Comment by fulafel
1 year ago
Meat consumption per capita has almost doubled since 1960: https://ourworldindata.org/grapher/per-capita-meat-consumpti...
Meat consumption is associated with higher BMI: https://pubmed.ncbi.nlm.nih.gov/32443920/ (summarized in: https://www.news-medical.net/news/20200615/Vegetarians-have-...)
That's world, not USA. And the obesity inflection point was in the mid to late 70s. Pew has an excellent study on American diets from 1970 to 2010 here. [1] In short our consumption of meat, in terms of calories, is pretty much flat-lined, and at an abysmal 400. But grain products, fats/oils, and sweetener consumption has skyrocketed.
Something you have to keep in mind in modern times is also food processing. A 10 piece set of McDonalds chicken nuggets weighs around 163 grams, but contains only 23g of protein. By contrast 163 grams of chicken breast contains just about exactly 50 grams of protein. The more processed something is, the more it tends to drift from its nominal nutritional value, and it's safe to say that a much larger chunk of people's "meat" is also coming from these sort of heavily processed meat-like foods.
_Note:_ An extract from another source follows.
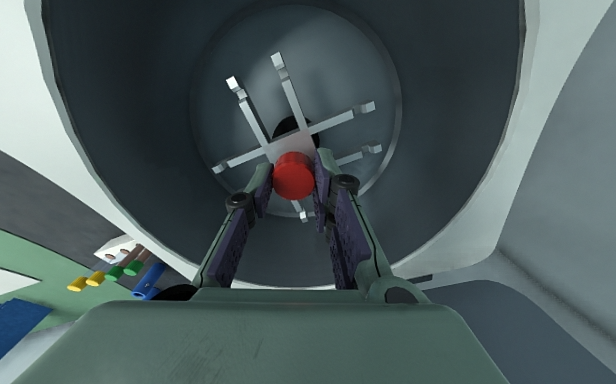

As for the studies, you have a common bias they suffer from. You're comparing some group of people opting into some diet or another, versus the population at large. An apples to apples comparison would be something closer like comparing those on a long-term vegetarian diet to those on a long-term carnivore or keto diet. The idea is to just make sure you control for the "I care about my diet and have sustained dietary self control" variable. Unfortunately actually controlling studies means you'd get far fewer exciting headlines and bullet points for our CVs.